De outro lado, toda tentativa nossa de penetrar mais fundamente no campo da filosofia mesma ficou limitada pela timidez, pela insegurança, que nos fazia apegar-nos como crianças à proteção de algum superego estrangeiro da moda. Cinco décadas de atividade filosofante na USP foram resumidas no título acachapante do livro recém-publicado de Paulo Arantes: Um Departamento Francês de Ultramar. Escritórios de importação, representantes autorizados, imitação, pedantismo, oscilação entre a falsa consciência e a consciência de culpa marcam todos os nossos esforços filosóficos universitários no sentido de um pensamento independente. No fim, o intelectual com pretensões filosóficas só encontra alívio quando desiste delas e recai no pensamento coletivo; quando, abdicando de interpretar o mundo, se alinha, contrito e obediente, numa das correntes que professam transformá-lo: as conversões ao catolicismo, ao comunismo e às ideologias cientificistas originadas do positivismo constituem — independentemente dos motivos pessoais em cada caso — um melancólico ritornello na história dos fracassos das nossas ambições filosóficas. A queda no pensamento coletivo é vivenciada como um retorno da ovelha desgarrada, como uma libertação das culpas, como um reencontro com a infância perdida. Ao reintegrar-se numa comunidade ideológica o ex-filósofo arrependido encontra ainda um alívio para o isolamento que cerca o intelectual no meio subdesenvolvido, e o ingresso no grupo solidário arremeda a descoberta de um "sentido da vida".

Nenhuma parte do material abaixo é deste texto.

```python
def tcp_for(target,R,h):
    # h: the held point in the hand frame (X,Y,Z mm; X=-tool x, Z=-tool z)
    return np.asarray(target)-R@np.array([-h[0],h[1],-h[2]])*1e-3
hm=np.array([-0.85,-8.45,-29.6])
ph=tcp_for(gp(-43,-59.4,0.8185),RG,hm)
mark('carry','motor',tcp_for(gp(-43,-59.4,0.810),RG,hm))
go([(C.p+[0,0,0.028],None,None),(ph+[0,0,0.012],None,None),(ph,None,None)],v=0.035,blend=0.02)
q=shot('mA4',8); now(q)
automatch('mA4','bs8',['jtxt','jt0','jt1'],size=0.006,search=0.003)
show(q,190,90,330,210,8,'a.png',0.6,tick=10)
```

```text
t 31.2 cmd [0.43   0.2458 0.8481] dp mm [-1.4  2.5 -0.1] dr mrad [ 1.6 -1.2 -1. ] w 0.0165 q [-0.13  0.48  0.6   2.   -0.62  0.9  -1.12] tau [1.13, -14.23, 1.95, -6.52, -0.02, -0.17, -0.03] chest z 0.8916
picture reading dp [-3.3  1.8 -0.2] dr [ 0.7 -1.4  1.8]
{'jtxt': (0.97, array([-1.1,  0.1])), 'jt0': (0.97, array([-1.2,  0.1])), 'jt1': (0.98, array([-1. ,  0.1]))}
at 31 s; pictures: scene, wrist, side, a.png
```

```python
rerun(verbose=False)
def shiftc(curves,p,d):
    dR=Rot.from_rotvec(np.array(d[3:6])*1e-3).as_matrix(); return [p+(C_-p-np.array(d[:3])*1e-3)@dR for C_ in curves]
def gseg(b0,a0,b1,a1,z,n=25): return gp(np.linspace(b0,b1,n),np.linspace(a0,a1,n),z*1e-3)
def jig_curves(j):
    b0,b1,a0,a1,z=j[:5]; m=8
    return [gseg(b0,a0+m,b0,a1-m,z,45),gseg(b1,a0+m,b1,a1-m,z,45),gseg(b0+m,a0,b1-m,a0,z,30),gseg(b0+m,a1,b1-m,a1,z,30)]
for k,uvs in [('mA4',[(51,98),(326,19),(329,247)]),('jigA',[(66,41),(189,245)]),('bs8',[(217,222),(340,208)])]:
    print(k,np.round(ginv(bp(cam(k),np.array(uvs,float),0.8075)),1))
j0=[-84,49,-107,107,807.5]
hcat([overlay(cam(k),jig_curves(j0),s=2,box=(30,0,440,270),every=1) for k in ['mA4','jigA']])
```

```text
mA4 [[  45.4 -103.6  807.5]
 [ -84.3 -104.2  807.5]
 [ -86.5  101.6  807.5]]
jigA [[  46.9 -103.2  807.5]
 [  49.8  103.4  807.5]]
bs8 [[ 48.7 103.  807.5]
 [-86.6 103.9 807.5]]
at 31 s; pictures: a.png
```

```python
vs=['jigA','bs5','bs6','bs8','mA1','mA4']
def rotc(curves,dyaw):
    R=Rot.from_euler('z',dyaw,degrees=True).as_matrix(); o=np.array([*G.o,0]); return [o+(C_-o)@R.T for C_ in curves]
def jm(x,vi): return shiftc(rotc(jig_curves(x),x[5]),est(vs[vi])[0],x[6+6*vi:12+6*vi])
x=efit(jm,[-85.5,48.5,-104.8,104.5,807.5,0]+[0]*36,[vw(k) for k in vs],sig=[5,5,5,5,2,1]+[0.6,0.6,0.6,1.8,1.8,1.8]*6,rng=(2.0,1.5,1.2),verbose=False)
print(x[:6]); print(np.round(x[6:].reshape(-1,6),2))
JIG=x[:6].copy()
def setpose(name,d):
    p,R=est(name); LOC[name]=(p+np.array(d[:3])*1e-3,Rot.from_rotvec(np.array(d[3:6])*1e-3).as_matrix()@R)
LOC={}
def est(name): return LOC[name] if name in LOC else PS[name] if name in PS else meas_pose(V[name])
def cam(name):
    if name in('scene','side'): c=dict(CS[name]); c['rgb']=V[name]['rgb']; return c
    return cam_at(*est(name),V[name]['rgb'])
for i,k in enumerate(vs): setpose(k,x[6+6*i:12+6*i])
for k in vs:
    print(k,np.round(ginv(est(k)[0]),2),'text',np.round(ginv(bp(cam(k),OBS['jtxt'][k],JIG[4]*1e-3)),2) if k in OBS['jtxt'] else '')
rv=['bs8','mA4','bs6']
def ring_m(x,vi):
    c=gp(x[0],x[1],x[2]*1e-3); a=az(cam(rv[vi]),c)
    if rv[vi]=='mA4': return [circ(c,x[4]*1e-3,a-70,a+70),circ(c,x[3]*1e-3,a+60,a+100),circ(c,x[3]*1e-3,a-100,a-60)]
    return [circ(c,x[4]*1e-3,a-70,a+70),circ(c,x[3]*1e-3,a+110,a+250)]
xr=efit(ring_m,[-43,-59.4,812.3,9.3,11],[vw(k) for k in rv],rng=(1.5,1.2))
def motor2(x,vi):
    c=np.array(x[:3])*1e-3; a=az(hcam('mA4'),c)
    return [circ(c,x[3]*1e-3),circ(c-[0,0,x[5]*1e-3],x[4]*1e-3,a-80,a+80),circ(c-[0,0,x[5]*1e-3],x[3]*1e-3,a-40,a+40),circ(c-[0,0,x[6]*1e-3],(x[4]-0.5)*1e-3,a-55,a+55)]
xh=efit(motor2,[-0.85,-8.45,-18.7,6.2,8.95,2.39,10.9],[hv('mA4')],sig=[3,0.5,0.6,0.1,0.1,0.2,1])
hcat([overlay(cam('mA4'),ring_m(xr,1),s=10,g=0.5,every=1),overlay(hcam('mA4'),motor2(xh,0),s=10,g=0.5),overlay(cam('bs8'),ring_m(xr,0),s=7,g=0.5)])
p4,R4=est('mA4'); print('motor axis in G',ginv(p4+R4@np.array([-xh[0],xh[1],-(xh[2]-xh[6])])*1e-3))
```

A intelectualidade brasileira estava, por todos esses fatores, fundamente predisposta ao apelo gramsciano, onde a vida intelectual deixa de ser o esforço solitário de quem cherche en gémissant, para tornar-se a participação num "sentido da vida" amparado pela solidariedade coletiva. O Partido é às vezes chamado por Gramsci "intelectual coletivo". É o abrigo dos fracos. Aí a ascensão ao estatuto de intelectual é barateada: já não custa a penosa aquisição de conhecimentos, a investigação pessoal, a luta direta com as incertezas. Obtém-se pelo contágio passivo de crenças, de um vocabulário comum, de cacoetes distintivos. A sociedade em torno legitima a paródia: diante dessas marcas exteriores, o brutamontes de direita acredita piamente estar na presença de um intelectual. A mídia faz o resto.
O segundo fator, a situação do momento, pode-se descrever mais ou menos assim: desde a derrota da luta armada, a esquerda andava em busca de uma estratégia pela qual se orientar. Não sendo capaz de criar uma nova e não encontrando no repertório mundial uma outra à sua disposição, ela aderiu a Gramsci quase por automatismo, sonambulicamente, levada pela carência de opções.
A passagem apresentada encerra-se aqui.